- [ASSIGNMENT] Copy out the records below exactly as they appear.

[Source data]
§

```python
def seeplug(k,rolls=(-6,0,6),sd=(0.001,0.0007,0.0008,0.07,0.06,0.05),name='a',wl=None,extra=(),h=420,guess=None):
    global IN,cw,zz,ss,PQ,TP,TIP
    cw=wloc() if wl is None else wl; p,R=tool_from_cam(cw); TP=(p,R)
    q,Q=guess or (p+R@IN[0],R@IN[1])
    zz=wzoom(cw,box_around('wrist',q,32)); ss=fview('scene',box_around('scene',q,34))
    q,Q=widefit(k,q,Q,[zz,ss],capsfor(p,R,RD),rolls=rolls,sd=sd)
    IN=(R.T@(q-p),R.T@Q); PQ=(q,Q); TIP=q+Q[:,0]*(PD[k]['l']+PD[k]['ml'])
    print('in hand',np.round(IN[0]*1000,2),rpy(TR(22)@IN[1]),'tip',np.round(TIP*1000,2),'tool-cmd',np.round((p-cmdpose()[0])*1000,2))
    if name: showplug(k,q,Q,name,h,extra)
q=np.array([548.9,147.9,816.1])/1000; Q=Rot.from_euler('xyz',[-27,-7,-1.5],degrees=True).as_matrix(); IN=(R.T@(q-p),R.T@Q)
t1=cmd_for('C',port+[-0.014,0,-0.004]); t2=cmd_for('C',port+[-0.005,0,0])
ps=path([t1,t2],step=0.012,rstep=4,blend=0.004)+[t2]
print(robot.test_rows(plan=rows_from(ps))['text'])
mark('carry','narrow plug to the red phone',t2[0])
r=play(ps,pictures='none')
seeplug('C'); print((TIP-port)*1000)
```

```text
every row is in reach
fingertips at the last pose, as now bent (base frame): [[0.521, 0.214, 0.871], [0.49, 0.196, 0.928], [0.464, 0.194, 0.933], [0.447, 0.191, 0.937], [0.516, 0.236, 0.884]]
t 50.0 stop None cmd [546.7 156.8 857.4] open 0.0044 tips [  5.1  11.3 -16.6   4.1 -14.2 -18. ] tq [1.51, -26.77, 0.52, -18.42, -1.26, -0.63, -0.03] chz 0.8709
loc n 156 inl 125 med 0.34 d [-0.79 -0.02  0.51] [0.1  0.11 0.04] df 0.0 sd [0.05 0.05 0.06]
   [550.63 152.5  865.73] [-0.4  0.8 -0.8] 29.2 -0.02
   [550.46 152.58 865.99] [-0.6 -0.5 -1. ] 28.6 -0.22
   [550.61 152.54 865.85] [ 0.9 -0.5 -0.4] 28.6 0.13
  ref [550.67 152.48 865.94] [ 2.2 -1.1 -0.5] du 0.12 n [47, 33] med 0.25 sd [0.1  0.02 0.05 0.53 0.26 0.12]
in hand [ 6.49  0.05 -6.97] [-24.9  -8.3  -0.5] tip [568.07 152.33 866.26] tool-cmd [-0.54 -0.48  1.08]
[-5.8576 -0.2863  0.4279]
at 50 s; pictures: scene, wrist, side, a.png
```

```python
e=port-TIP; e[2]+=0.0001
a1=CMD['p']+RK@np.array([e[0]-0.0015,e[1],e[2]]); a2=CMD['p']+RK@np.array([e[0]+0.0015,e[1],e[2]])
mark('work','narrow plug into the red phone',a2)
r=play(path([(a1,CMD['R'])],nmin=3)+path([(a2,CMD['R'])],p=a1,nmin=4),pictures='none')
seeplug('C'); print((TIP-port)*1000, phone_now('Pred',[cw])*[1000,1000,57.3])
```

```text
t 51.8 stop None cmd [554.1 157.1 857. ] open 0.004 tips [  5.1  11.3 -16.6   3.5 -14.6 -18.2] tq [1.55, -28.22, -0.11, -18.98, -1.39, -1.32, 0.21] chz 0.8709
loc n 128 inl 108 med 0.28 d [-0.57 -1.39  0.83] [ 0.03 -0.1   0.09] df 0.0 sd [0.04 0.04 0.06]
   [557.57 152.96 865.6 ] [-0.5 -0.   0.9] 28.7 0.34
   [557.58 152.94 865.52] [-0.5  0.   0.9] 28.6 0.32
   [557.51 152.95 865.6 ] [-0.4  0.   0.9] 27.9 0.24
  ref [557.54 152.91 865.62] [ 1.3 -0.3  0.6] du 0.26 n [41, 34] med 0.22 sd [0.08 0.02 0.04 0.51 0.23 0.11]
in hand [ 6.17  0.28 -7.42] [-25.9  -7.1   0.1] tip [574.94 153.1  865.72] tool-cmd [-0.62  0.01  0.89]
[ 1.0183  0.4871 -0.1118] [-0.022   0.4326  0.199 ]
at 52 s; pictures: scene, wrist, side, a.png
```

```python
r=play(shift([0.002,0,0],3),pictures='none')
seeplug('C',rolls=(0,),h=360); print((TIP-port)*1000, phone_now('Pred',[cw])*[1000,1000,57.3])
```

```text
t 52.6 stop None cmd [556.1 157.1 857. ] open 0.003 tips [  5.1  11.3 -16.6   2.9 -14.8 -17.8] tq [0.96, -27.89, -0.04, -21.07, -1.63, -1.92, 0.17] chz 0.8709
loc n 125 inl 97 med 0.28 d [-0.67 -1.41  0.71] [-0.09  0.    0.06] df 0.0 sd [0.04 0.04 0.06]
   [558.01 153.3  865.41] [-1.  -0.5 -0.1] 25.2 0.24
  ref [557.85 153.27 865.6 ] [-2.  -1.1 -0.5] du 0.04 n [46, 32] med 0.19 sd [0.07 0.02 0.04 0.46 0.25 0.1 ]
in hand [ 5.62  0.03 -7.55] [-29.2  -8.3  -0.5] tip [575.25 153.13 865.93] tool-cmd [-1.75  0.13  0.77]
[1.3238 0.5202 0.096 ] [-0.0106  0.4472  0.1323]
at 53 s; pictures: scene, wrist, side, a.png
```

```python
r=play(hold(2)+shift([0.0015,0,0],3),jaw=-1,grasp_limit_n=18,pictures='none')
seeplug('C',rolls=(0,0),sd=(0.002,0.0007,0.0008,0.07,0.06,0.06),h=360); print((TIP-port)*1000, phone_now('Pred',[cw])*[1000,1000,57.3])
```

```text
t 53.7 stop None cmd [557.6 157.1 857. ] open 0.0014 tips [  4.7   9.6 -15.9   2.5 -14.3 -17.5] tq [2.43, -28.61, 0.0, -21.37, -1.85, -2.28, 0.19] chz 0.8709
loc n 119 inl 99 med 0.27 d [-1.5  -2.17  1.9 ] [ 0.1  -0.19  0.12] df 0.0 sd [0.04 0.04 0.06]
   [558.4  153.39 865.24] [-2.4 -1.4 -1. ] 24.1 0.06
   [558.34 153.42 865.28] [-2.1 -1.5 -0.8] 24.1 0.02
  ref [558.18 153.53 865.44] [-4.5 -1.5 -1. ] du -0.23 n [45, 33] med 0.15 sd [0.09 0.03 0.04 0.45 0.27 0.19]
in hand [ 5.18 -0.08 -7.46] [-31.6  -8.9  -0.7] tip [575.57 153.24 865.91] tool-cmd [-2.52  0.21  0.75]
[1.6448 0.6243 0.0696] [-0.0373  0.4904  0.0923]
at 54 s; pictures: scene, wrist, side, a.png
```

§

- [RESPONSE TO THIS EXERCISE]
```python
def seeplug(k,rolls=(-6,0,6),sd=(0.001,0.0007,0.0008,0.07,0.06,0.05),name='a',wl=None,extra=(),h=420,guess=None):
    global IN,cw,zz,ss,PQ,TP,TIP
    cw=wloc() if wl is None else wl; p,R=tool_from_cam(cw); TP=(p,R)
    q,Q=guess or (p+R@IN[0],R@IN[1])
    zz=wzoom(cw,box_around('wrist',q,32)); ss=fview('scene',box_around('scene',q,34))
    q,Q=widefit(k,q,Q,[zz,ss],capsfor(p,R,RD),rolls=rolls,sd=sd)
    IN=(R.T@(q-p),R.T@Q); PQ=(q,Q); TIP=q+Q[:,0]*(PD[k]['l']+PD[k]['ml'])
    print('in hand',np.round(IN[0]*1000,2),rpy(TR(22)@IN[1]),'tip',np.round(TIP*1000,2),'tool-cmd',np.round((p-cmdpose()[0])*1000,2))
    if name: showplug(k,q,Q,name,h,extra)
q=np.array([548.9,147.9,816.1])/1000; Q=Rot.from_euler('xyz',[-27,-7,-1.5],degrees=True).as_matrix(); IN=(R.T@(q-p),R.T@Q)
t1=cmd_for('C',port+[-0.014,0,-0.004]); t2=cmd_for('C',port+[-0.005,0,0])
ps=path([t1,t2],step=0.012,rstep=4,blend=0.004)+[t2]
print(robot.test_rows(plan=rows_from(ps))['text'])
mark('carry','narrow plug to the red phone',t2[0])
r=play(ps,pictures='none')
seeplug('C'); print((TIP-port)*1000)
```

```text
every row is in reach
fingertips at the last pose, as now bent (base frame): [[0.521, 0.214, 0.871], [0.49, 0.196, 0.928], [0.464, 0.194, 0.933], [0.447, 0.191, 0.937], [0.516, 0.236, 0.884]]
t 50.0 stop None cmd [546.7 156.8 857.4] open 0.0044 tips [  5.1  11.3 -16.6   4.1 -14.2 -18. ] tq [1.51, -26.77, 0.52, -18.42, -1.26, -0.63, -0.03] chz 0.8709
loc n 156 inl 125 med 0.34 d [-0.79 -0.02  0.51] [0.1  0.11 0.04] df 0.0 sd [0.05 0.05 0.06]
   [550.63 152.5  865.73] [-0.4  0.8 -0.8] 29.2 -0.02
   [550.46 152.58 865.99] [-0.6 -0.5 -1. ] 28.6 -0.22
   [550.61 152.54 865.85] [ 0.9 -0.5 -0.4] 28.6 0.13
  ref [550.67 152.48 865.94] [ 2.2 -1.1 -0.5] du 0.12 n [47, 33] med 0.25 sd [0.1  0.02 0.05 0.53 0.26 0.12]
in hand [ 6.49  0.05 -6.97] [-24.9  -8.3  -0.5] tip [568.07 152.33 866.26] tool-cmd [-0.54 -0.48  1.08]
[-5.8576 -0.2863  0.4279]
at 50 s; pictures: scene, wrist, side, a.png
```

```python
e=port-TIP; e[2]+=0.0001
a1=CMD['p']+RK@np.array([e[0]-0.0015,e[1],e[2]]); a2=CMD['p']+RK@np.array([e[0]+0.0015,e[1],e[2]])
mark('work','narrow plug into the red phone',a2)
r=play(path([(a1,CMD['R'])],nmin=3)+path([(a2,CMD['R'])],p=a1,nmin=4),pictures='none')
seeplug('C'); print((TIP-port)*1000, phone_now('Pred',[cw])*[1000,1000,57.3])
```

```text
t 51.8 stop None cmd [554.1 157.1 857. ] open 0.004 tips [  5.1  11.3 -16.6   3.5 -14.6 -18.2] tq [1.55, -28.22, -0.11, -18.98, -1.39, -1.32, 0.21] chz 0.8709
loc n 128 inl 108 med 0.28 d [-0.57 -1.39  0.83] [ 0.03 -0.1   0.09] df 0.0 sd [0.04 0.04 0.06]
   [557.57 152.96 865.6 ] [-0.5 -0.   0.9] 28.7 0.34
   [557.58 152.94 865.52] [-0.5  0.   0.9] 28.6 0.32
   [557.51 152.95 865.6 ] [-0.4  0.   0.9] 27.9 0.24
  ref [557.54 152.91 865.62] [ 1.3 -0.3  0.6] du 0.26 n [41, 34] med 0.22 sd [0.08 0.02 0.04 0.51 0.23 0.11]
in hand [ 6.17  0.28 -7.42] [-25.9  -7.1   0.1] tip [574.94 153.1  865.72] tool-cmd [-0.62  0.01  0.89]
[ 1.0183  0.4871 -0.1118] [-0.022   0.4326  0.199 ]
at 52 s; pictures: scene, wrist, side, a.png
```

```python
r=play(shift([0.002,0,0],3),pictures='none')
seeplug('C',rolls=(0,),h=360); print((TIP-port)*1000, phone_now('Pred',[cw])*[1000,1000,57.3])
```

```text
t 52.6 stop None cmd [556.1 157.1 857. ] open 0.003 tips [  5.1  11.3 -16.6   2.9 -14.8 -17.8] tq [0.96, -27.89, -0.04, -21.07, -1.63, -1.92, 0.17] chz 0.8709
loc n 125 inl 97 med 0.28 d [-0.67 -1.41  0.71] [-0.09  0.    0.06] df 0.0 sd [0.04 0.04 0.06]
   [558.01 153.3  865.41] [-1.  -0.5 -0.1] 25.2 0.24
  ref [557.85 153.27 865.6 ] [-2.  -1.1 -0.5] du 0.04 n [46, 32] med 0.19 sd [0.07 0.02 0.04 0.46 0.25 0.1 ]
in hand [ 5.62  0.03 -7.55] [-29.2  -8.3  -0.5] tip [575.25 153.13 865.93] tool-cmd [-1.75  0.13  0.77]
[1.3238 0.5202 0.096 ] [-0.0106  0.4472  0.1323]
at 53 s; pictures: scene, wrist, side, a.png
```

```python
r=play(hold(2)+shift([0.0015,0,0],3),jaw=-1,grasp_limit_n=18,pictures='none')
seeplug('C',rolls=(0,0),sd=(0.002,0.0007,0.0008,0.07,0.06,0.06),h=360); print((TIP-port)*1000, phone_now('Pred',[cw])*[1000,1000,57.3])
```

```text
t 53.7 stop None cmd [557.6 157.1 857. ] open 0.0014 tips [  4.7   9.6 -15.9   2.5 -14.3 -17.5] tq [2.43, -28.61, 0.0, -21.37, -1.85, -2.28, 0.19] chz 0.8709
loc n 119 inl 99 med 0.27 d [-1.5  -2.17  1.9 ] [ 0.1  -0.19  0.12] df 0.0 sd [0.04 0.04 0.06]
   [558.4  153.39 865.24] [-2.4 -1.4 -1. ] 24.1 0.06
   [558.34 153.42 865.28] [-2.1 -1.5 -0.8] 24.1 0.02
  ref [558.18 153.53 865.44] [-4.5 -1.5 -1. ] du -0.23 n [45, 33] med 0.15 sd [0.09 0.03 0.04 0.45 0.27 0.19]
in hand [ 5.18 -0.08 -7.46] [-31.6  -8.9  -0.7] tip [575.57 153.24 865.91] tool-cmd [-2.52  0.21  0.75]
[1.6448 0.6243 0.0696] [-0.0373  0.4904  0.0923]
at 54 s; pictures: scene, wrist, side, a.png
```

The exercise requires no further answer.